Cohort-specific Inclusion Criteria:
Cohort 1:
- Failure of prior standard therapy, intolerance to standard therapy, ineligibility for standard therapy, or absence of a standard treatment regimen.
- Life expectancy ≥3 months.
Cohort 2:
- Newly diagnosed, treatment-naïve lung adenocarcinoma confirmed by pathology (histology/cytology).
- Resectable disease classified as stage IB-IIIA per AJCC 9th edition criteria.
- KRAS G12C/G12D/G12V/G13D mutation-positive by genomic testing.
Exclusion Criteria:
- Patients with a history of other malignancies.
- Presence of primary central nervous system (CNS) tumors, active CNS metastatic tumors, or carcinomatous meningitis, either historically or identified during screening.
- Uncontrolled moderate to massive serous cavity effusion.
- Confirmed presence of other classic gene variants.
- Known cardiac clinical symptoms or diseases that are poorly controlled.
- Unstable thrombotic events (e.g., deep vein thrombosis, arterial thrombosis, pulmonary embolism) requiring therapeutic intervention within 6 months prior to screening.
- Any active autoimmune disease or a history of autoimmune disease.
- Uncontrolled clinical disorders, psychiatric illnesses, or other significant diseases as assessed by the investigator that may interfere with informed consent, compromise interpretation of trial results, pose risks to participants, or otherwise hinder the achievement of trial objectives.
- History of interstitial pneumonia or suspected interstitial pneumonia; or pulmonary abnormalities that may interfere with the detection or management of suspected drug-related pulmonary toxicity during the trial.
- Hypersensitivity to the investigational drug (including any excipients).

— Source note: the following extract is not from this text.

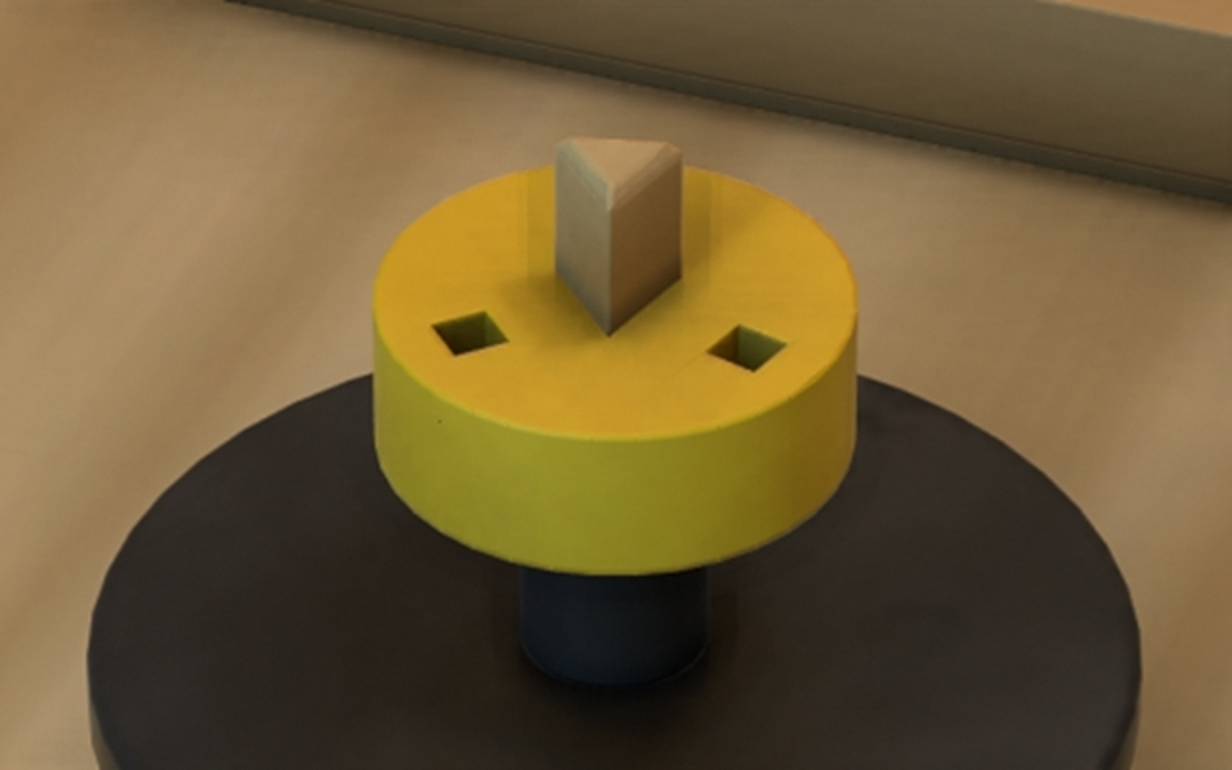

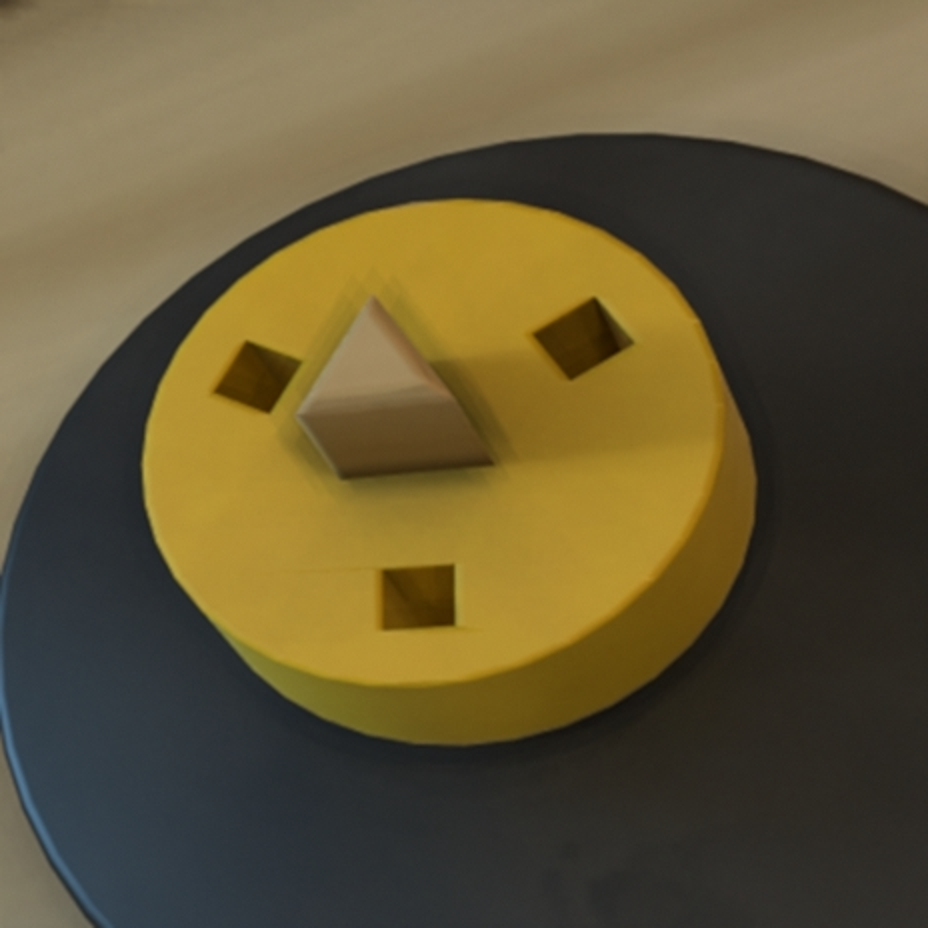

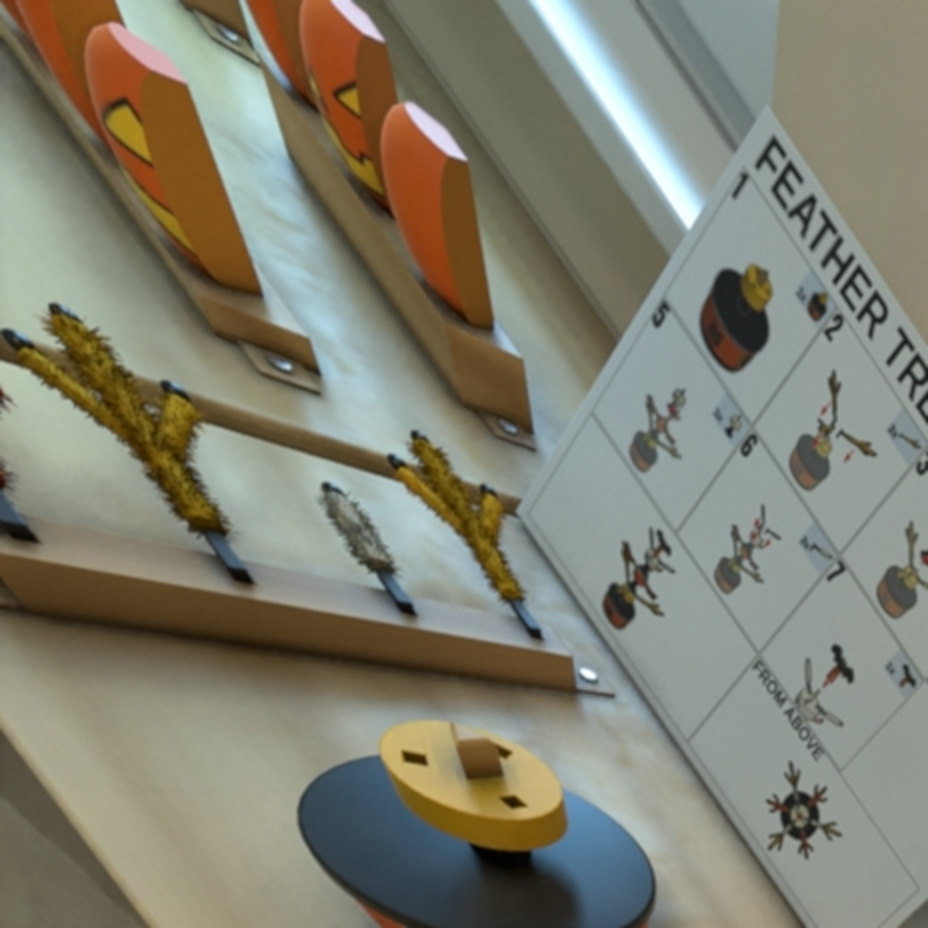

- Patients who received anti-tumor therapy within 4 weeks prior to the first dose, or those with unresolved adverse reactions (except alopecia) from prior anti-tumor therapy (NCI CTCAE > grade 1).
- Systemic use of corticosteroids (>10 mg/day prednisone or equivalent) or other immunosuppressants within 14 days prior to the first dose.
- Participants who received drugs of the same class within 6 months prior to the first dose.
- Prior organ transplantation or allogeneic hematopoietic stem cell transplantation.
- Active hepatitis B virus (HBV), hepatitis C virus (HCV), human immunodeficiency virus (HIV), or syphilis infection.
- Active tuberculosis (TB) or a history of active TB; or severe acute/chronic infections requiring systemic treatment.
- Pregnant or lactating women.
- Any other factors deemed by the investigator to render the participant unsuitable for trial participation.